Monitor: Too many in jails awaiting competency services

SEATTLE — Efforts by Washington state health officials to shorten the amount of time mentally ill people wait in jails for competency services are failing to keep up with a growing demand and urgent measures are needed to deal with the backlogs, according to a court-ordered monitor.

U.S. District Judge Marsha Pechman issued a permanent injunction in April, ordering the Washington Department of Social and Health Services to cut the wait times to seven days, saying that holding mentally ill people in jails for months while awaiting competency services is unconstitutional.

She set a January deadline and appointed Danna Mauch, an expert in public mental health systems, to monitor the state’s progress.

In her first quarterly report, Mauch said the state should be commended for taking steps to address the waitlists, but the measures have not provided relief for those waiting for services.

“The critical conditions in the jails suggest that interim urgent measures to clear backlogs are in order,” Mauch said in her report filed with the court Tuesday.

She also questioned if the state’s long term plan will meet the judge’s deadline.

Messages sent to state health officials seeking a response to Mauch’s findings were not immediately returned.

Judges order competency evaluations when they have concerns about whether a person arrested for a crime is able to assist with his or her defense.
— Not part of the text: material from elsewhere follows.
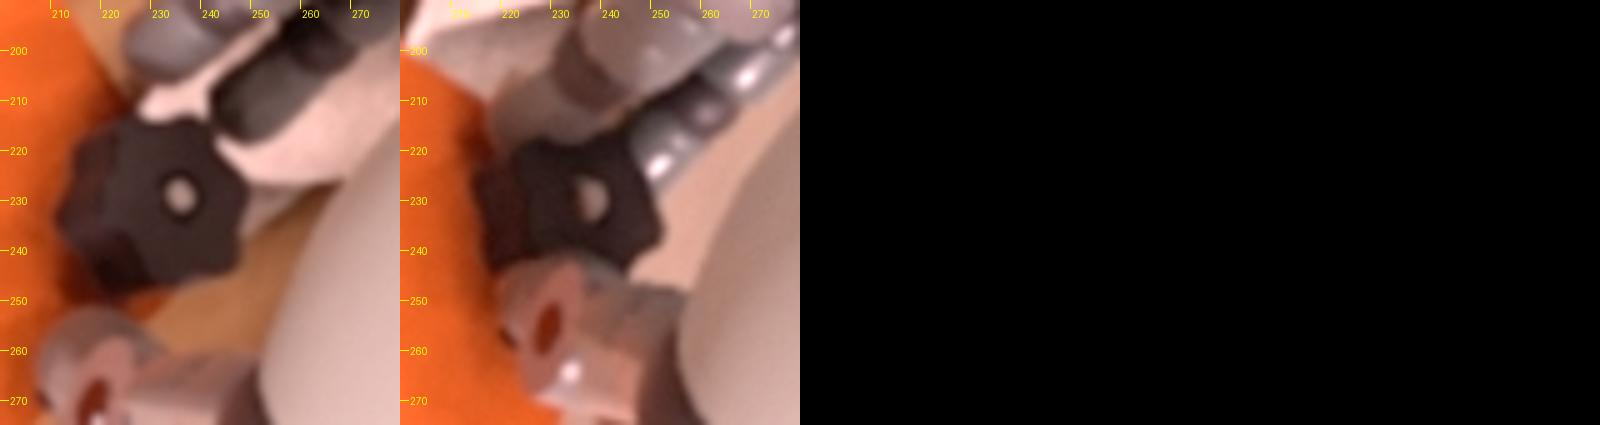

If the person is found incompetent, the judge orders treatment to have competency restored. But in Washington state, people have languished in jails waiting for both services because of a lack of bed space and staffing at the state’s two forensic hospitals.

Lawyers with Disability Rights Washington and the American Civil Liberties Union filed the federal class-action lawsuit on the behalf of these individuals and secured an injunction that requires services within seven days of a judge’s order. The state has appealed the part of the order that requires evaluations to be done in seven days.

In a letter to Mauch, the lawyers questioned the state’s ability to meet the January deadline.

“It is concerning that in the three and a half months since the court’s order, the time that it takes defendants to provide competency restoration services has not significantly trended downward,” the letter said. “They didn’t start the hiring process for forensic evaluators until July – three months after the order.”

State reports on cases show that 16 people have waited more than 100 days for services, the lawyers said. Five of those people waited between 150 and 398 days to get into the hospital to have their competency restored, they said.

In her report, Mauch cited problem areas that put compliance with the federal order into question.

The volume of orders for competency services is growing, she said. In April, there were 336 competency cases, although officials said that was an incomplete count. The state reported 918 cases in May and 1,486 in June, she said.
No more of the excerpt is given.